Purpose: To assess the efficacy of the Ikr-blocker almokalant attempting to convert chronic atrial tachyarrhythmias, and to find predictors of conversion, to sinus rhythm.
Methods: The electrophysiological effects of a 6-hour infusion of almokalant, to a total dose of 25 +/- 4 mg, were assessed by ECG and transesophageal atrial electrograms (TAE) in 100 consecutive patients with atrial fibrillation/flutter (n = 95/5) of 8 +/- 12 months' duration (range 1 to 99 months).

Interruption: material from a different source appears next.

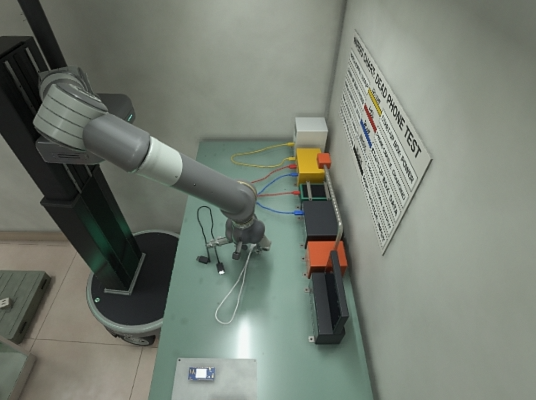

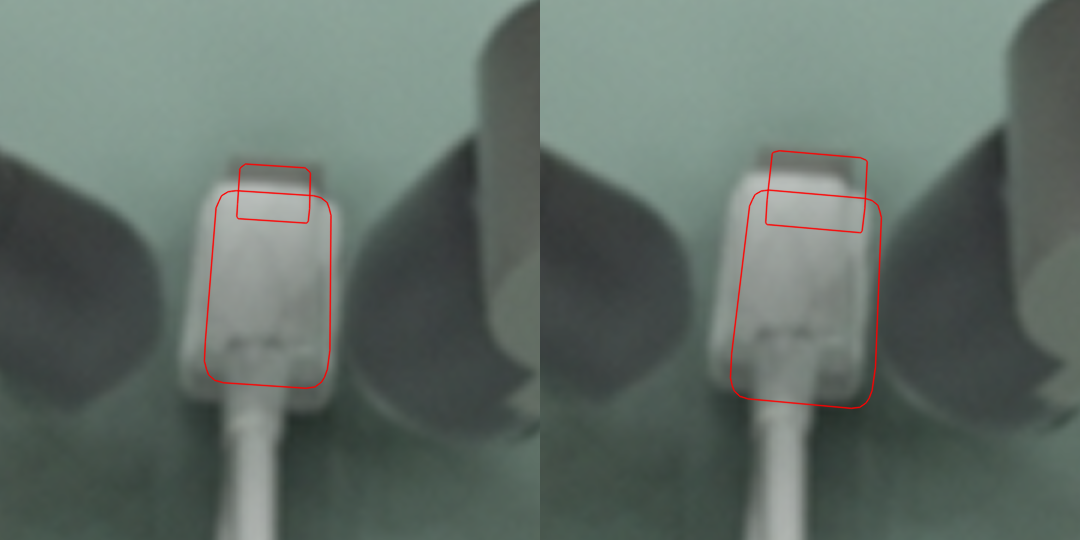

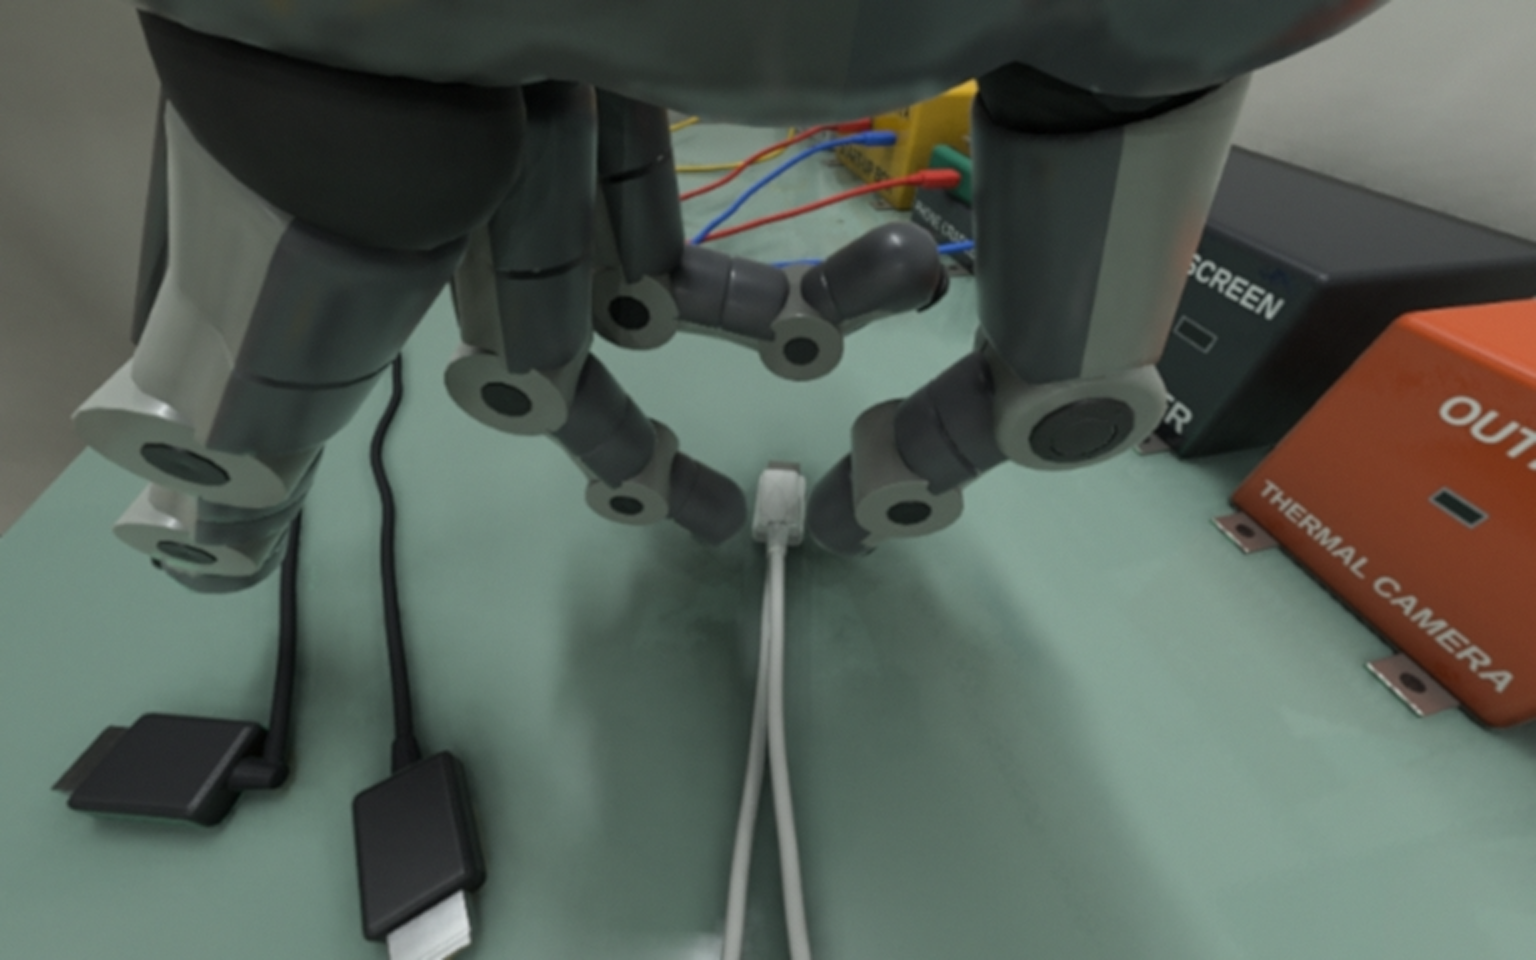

Results: The conversion rate was 32%. The time to conversion was 3.5 +/- 2.2 hours. During infusion increases in QTtop (292 +/- 35 to 335 +/- 44 ms, p < 0.001, after 30 minutes), QT (387 +/- 40 to 446 +/- 60 ms, p < 0.001), corrected QT (425 +/- 30 to 487 +/- 44 ms, p < 0.001), and QT dispersion (21 +/- 12 to 29 +/- 31 ms, p = 0.02), were paralleled by decreases in T wave amplitude (0.31 +/- 0.19 to 0.23 +/- 0.16 mV, p < 0.001), and atrial rate (425 +/- 78 to 284 +/- 44 beats per minute (bpm) on ECG, and 396 +/- 72 to 309 +/- 44 bpm on TAE), with no differences between converters to sinus rhythm and non-converters. Patients with aberrantly conducted beats, and T wave variation, also increased. Calcium antagonists were more common among converters. A decreasing T wave amplitude predicted conversion. Four patients developed torsades de pointes.
Conclusions: This study demonstrates class III action of almokalant, with a conversion rate of 32% of long-standing, chronic atrial tachyarrhytmias. An early decrease in T wave amplitude was associated with conversion to sinus rhythm.